Серое, словно выцветшее утро занималось над мятым одеялом гор. Утро последнего дня пути. Кар приник головой к теплому плечу зверя, напрасно пытаясь нежностью заглушить его боль. Внизу, вверху, повсюду, множеством голосов рыдал ветер – как будто вступался за грифона, что носил его имя. Пальцы Кара зарылись в мягкие золотые волны.
«Прости меня, Ветер. Прости».
Ветра, свирепствовавшие в горах, облетали стороной Долину магов. Над ней клубился туман. Не тот, что встает поутру над влажной землей, обманывая голоса, сбивая с толку коня и путника. Молочная дымка, здесь и там расцвеченная красными, бордовыми, фиолетовыми всплесками – признак множества творимых заклятий. И множества отнимаемых жизней. Кровь поистине текла рекой.
Как ее отражение, как молчаливый крик, нависло, клонясь к западу, кроваво-красное солнце. Красным отливали черные перья грифоницы, взмывшей со скал и полетевшей навстречу.
«Кто там, Ветер?» – спросил Кар, одновременно потянувшись магией. Узнавание пришло вместе с ответом грифона, вместе с мысленным голосом, еле слышным из-за расстояния:
«Карий, это Кати. Остановись. Нам нужно поговорить».
«Не о чем говорить», – откликнулся Кар, но Ветер, послушный его чувствам, плавно заскользил навстречу самке.
Очень молодая, почти птенец, она с натугой взмахивала крыльями: две всадницы, хоть и стройные телом – немалая ноша для столь юного зверя. Кар невольно залюбовался всеми тремя.
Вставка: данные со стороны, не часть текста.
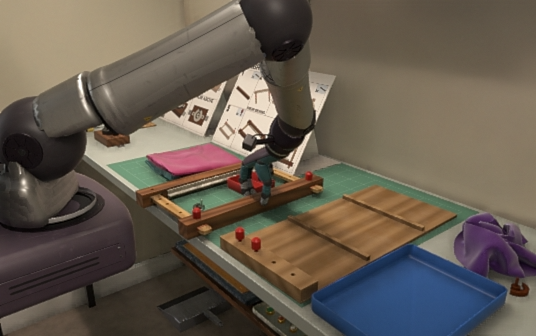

«Кого из вас поздравить с удачным Покорением?» – спросил он.
«Зиту, – ответила Кати. – Я уступила ей свое право».
Девушка застенчиво улыбнулась Кару. Ветер изогнул шею, горделиво приветствуя самку. Та развернулась в воздухе. Теперь оба грифона летели рядом, подстраиваясь к движениям друг друга.
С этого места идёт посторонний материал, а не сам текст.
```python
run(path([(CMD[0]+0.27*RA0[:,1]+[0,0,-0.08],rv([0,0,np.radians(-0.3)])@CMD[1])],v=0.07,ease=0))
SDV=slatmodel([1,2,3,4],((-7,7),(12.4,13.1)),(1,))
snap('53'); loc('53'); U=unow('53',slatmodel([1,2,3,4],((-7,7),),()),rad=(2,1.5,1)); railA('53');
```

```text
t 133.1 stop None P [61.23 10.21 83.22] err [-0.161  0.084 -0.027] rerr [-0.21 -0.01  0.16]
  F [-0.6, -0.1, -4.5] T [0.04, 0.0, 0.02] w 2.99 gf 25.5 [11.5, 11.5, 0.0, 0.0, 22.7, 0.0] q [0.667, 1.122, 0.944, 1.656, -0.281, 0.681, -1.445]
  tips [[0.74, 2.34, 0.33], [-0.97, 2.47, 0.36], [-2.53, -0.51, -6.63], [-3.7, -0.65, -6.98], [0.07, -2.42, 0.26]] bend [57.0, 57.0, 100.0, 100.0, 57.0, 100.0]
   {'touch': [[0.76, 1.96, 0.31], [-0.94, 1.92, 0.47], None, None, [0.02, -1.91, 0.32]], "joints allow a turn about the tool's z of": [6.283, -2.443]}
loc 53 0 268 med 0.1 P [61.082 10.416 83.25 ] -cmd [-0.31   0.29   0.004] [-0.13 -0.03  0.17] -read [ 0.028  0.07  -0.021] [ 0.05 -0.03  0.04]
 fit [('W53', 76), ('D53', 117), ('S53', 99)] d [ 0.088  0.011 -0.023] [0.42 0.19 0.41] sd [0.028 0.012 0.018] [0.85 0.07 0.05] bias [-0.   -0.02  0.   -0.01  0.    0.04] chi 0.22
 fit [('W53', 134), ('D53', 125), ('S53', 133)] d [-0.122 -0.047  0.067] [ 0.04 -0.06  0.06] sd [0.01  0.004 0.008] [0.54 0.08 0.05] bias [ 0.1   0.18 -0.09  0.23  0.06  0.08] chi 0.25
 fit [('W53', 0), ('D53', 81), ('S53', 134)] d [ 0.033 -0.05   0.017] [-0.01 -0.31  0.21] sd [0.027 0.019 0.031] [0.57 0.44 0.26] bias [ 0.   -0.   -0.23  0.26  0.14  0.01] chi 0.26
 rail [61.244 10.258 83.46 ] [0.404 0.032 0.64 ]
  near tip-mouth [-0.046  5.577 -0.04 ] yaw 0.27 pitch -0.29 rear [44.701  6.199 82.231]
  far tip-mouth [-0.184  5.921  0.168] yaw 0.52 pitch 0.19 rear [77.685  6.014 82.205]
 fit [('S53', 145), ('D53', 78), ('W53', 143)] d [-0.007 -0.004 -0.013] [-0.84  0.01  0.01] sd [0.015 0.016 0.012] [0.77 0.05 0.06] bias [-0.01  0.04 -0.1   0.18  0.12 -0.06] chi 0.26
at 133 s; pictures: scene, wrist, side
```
«Сильнейший в ярости, – сказала Кати. – Зачем ты вернулся?»
Грифоны держались крыло к крылу, но Кар ответил так же мысленно:
«Ты догадалась, Сильная, если встречаешь меня здесь».
«Это сумасшествие. Он убьет тебя».
«Не надо, Кати. Ты меня не остановишь. К тому же, разве ты не этого хотела?»
«Не этого. Не твоей смерти. Будь все по-моему, ты выучился бы, освоил высшую магию и сразился с ним, будучи готов. Ты стал бы Сильнейшим, а теперь – станешь трупом».
«Прости меня, Сильная, – сказал Кар. – Я не буду больше ничьим орудием. Ни его, ни твоим».
«Я никогда не считала тебя орудием, – в ее мыслях проскользнула горечь. – Послушай меня. Еще не поздно повернуть назад. Это самоубийство – бросать вызов Амону».
«Знаю. Но не поверну».
«Неужели твой император этого стоит?»
«О, да, Кати. Стоит. И не только он. Все, чья кровь питает вашу Силу, кого вы обрекли на заклание – они этого стоят».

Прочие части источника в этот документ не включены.